Noch am Vortag hatten die Ölpreise mehr als ein Prozent nachgegeben – beflügelt von der Hoffnung auf eine Deeskalation. Berichte, wonach der Iran eine Beendigung der Feindseligkeiten anstrebe, sorgten für vorsichtigen Optimismus. Doch die Lage entwickelte sich rasch weiter. US-Präsident Donald Trump forderte in einem Beitrag in den sozialen Medien „alle“ zur Evakuierung der iranischen Hauptstadt Teheran auf. Diese Äußerung trug zu einer erneuten Verunsicherung der Märkte bei.

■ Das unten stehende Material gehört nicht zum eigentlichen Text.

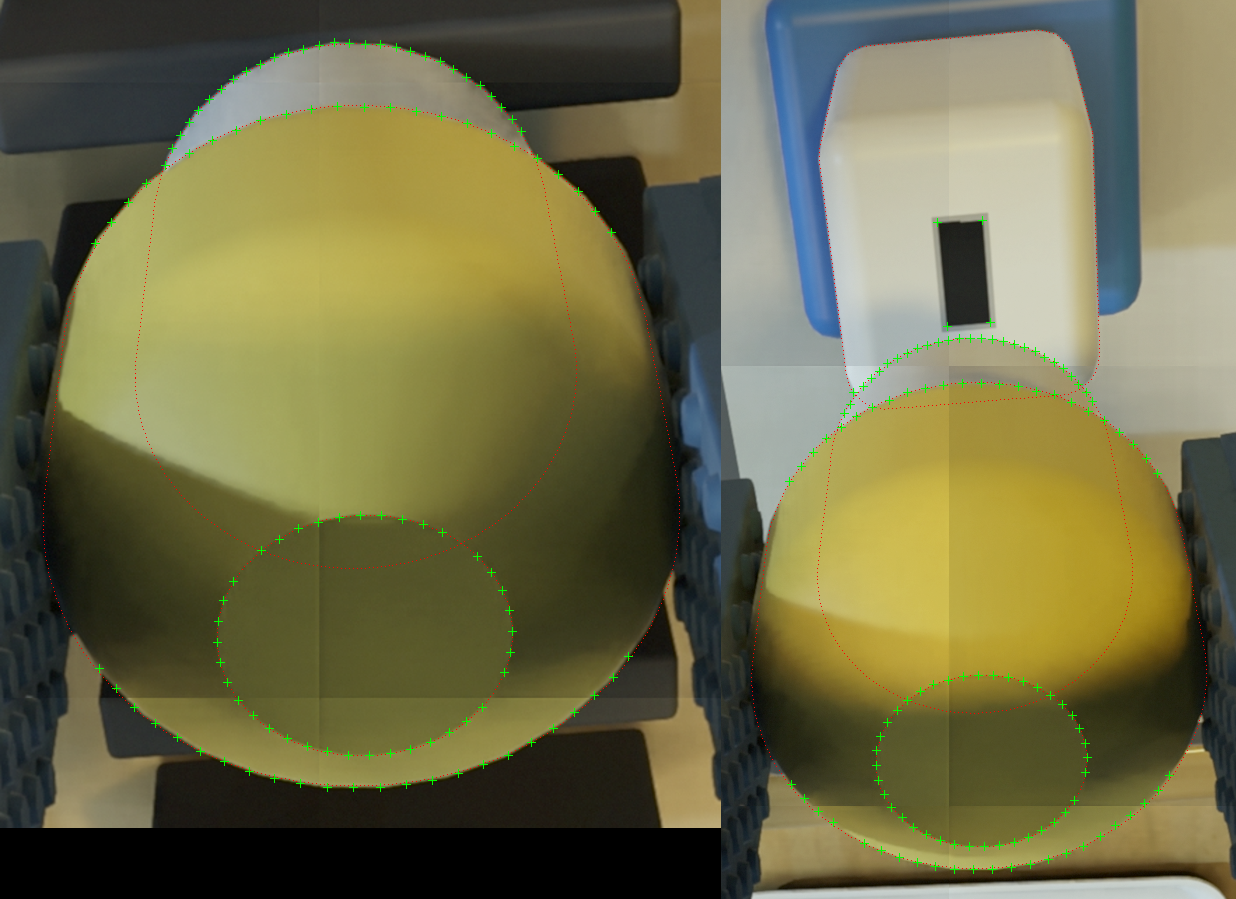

Der bewaffnete Konflikt dauert inzwischen bereits den fünften Tag an. Iranische Medien berichteten über Explosionen in Teheran sowie über heftiges Abwehrfeuer der Luftverteidigung. In Israel lösten iranische Raketenangriffe Luftalarm in Tel Aviv aus. Die zunehmende Gewaltbereitschaft beider Seiten veranlasst Marktteilnehmer, verstärkt sogenannte Kriegsauswirkungen auf den Ölmarkt einzupreisen, wie Marktanalystin Priyanka Sachdeva von Phillip Nova erläuterte. Neben den geopolitischen Risiken sorgt auch die anstehende geldpolitische Entscheidung der US-Notenbank für erhöhte Marktvolatilität.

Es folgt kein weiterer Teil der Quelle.